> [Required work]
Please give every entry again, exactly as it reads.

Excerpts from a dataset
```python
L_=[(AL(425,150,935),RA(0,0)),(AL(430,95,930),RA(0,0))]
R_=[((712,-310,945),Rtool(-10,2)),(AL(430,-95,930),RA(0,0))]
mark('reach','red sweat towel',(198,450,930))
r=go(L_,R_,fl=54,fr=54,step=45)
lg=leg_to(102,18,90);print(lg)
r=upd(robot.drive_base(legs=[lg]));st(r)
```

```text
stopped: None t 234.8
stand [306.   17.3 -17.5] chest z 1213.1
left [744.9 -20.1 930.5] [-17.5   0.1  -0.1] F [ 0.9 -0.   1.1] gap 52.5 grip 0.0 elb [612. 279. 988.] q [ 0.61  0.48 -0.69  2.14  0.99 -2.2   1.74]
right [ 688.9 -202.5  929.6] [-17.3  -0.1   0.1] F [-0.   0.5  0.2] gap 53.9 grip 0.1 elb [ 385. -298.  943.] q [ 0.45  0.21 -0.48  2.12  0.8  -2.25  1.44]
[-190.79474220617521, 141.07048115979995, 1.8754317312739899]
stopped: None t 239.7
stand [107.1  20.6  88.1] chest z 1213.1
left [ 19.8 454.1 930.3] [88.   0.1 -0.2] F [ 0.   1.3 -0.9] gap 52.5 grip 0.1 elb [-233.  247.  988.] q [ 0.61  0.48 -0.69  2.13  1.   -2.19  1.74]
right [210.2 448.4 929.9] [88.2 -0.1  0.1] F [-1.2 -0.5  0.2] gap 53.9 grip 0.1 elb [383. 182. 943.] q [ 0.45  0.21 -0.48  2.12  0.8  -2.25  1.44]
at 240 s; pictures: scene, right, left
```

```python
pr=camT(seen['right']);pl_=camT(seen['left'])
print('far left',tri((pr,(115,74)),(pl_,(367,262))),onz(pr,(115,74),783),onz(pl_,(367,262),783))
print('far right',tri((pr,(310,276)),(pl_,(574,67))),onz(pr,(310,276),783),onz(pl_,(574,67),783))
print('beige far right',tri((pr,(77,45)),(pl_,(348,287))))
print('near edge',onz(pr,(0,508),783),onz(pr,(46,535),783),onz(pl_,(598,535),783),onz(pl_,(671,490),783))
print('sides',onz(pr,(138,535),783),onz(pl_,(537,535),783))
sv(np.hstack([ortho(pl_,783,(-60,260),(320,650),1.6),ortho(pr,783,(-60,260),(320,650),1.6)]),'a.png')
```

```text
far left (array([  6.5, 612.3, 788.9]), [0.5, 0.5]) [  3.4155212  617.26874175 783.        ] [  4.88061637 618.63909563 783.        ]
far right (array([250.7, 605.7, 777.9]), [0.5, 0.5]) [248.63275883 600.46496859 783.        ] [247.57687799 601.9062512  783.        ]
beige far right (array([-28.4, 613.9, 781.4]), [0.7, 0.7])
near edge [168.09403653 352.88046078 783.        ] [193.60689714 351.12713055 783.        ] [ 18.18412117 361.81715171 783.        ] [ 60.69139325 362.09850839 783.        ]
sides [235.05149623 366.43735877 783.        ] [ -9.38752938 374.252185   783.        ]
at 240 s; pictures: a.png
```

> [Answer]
```python
L_=[(AL(425,150,935),RA(0,0)),(AL(430,95,930),RA(0,0))]
R_=[((712,-310,945),Rtool(-10,2)),(AL(430,-95,930),RA(0,0))]
mark('reach','red sweat towel',(198,450,930))
r=go(L_,R_,fl=54,fr=54,step=45)
lg=leg_to(102,18,90);print(lg)
r=upd(robot.drive_base(legs=[lg]));st(r)
```

```text
stopped: None t 234.8
stand [306.   17.3 -17.5] chest z 1213.1
left [744.9 -20.1 930.5] [-17.5   0.1  -0.1] F [ 0.9 -0.   1.1] gap 52.5 grip 0.0 elb [612. 279. 988.] q [ 0.61  0.48 -0.69  2.14  0.99 -2.2   1.74]
right [ 688.9 -202.5  929.6] [-17.3  -0.1   0.1] F [-0.   0.5  0.2] gap 53.9 grip 0.1 elb [ 385. -298.  943.] q [ 0.45  0.21 -0.48  2.12  0.8  -2.25  1.44]
[-190.79474220617521, 141.07048115979995, 1.8754317312739899]
stopped: None t 239.7
stand [107.1  20.6  88.1] chest z 1213.1
left [ 19.8 454.1 930.3] [88.   0.1 -0.2] F [ 0.   1.3 -0.9] gap 52.5 grip 0.1 elb [-233.  247.  988.] q [ 0.61  0.48 -0.69  2.13  1.   -2.19  1.74]
right [210.2 448.4 929.9] [88.2 -0.1  0.1] F [-1.2 -0.5  0.2] gap 53.9 grip 0.1 elb [383. 182. 943.] q [ 0.45  0.21 -0.48  2.12  0.8  -2.25  1.44]
at 240 s; pictures: scene, right, left
```

```python
pr=camT(seen['right']);pl_=camT(seen['left'])
print('far left',tri((pr,(115,74)),(pl_,(367,262))),onz(pr,(115,74),783),onz(pl_,(367,262),783))
print('far right',tri((pr,(310,276)),(pl_,(574,67))),onz(pr,(310,276),783),onz(pl_,(574,67),783))
print('beige far right',tri((pr,(77,45)),(pl_,(348,287))))
print('near edge',onz(pr,(0,508),783),onz(pr,(46,535),783),onz(pl_,(598,535),783),onz(pl_,(671,490),783))
print('sides',onz(pr,(138,535),783),onz(pl_,(537,535),783))
sv(np.hstack([ortho(pl_,783,(-60,260),(320,650),1.6),ortho(pr,783,(-60,260),(320,650),1.6)]),'a.png')
```

```text
far left (array([  6.5, 612.3, 788.9]), [0.5, 0.5]) [  3.4155212  617.26874175 783.        ] [  4.88061637 618.63909563 783.        ]
far right (array([250.7, 605.7, 777.9]), [0.5, 0.5]) [248.63275883 600.46496859 783.        ] [247.57687799 601.9062512  783.        ]
beige far right (array([-28.4, 613.9, 781.4]), [0.7, 0.7])
near edge [168.09403653 352.88046078 783.        ] [193.60689714 351.12713055 783.        ] [ 18.18412117 361.81715171 783.        ] [ 60.69139325 362.09850839 783.        ]
sides [235.05149623 366.43735877 783.        ] [ -9.38752938 374.252185   783.        ]
at 240 s; pictures: a.png
```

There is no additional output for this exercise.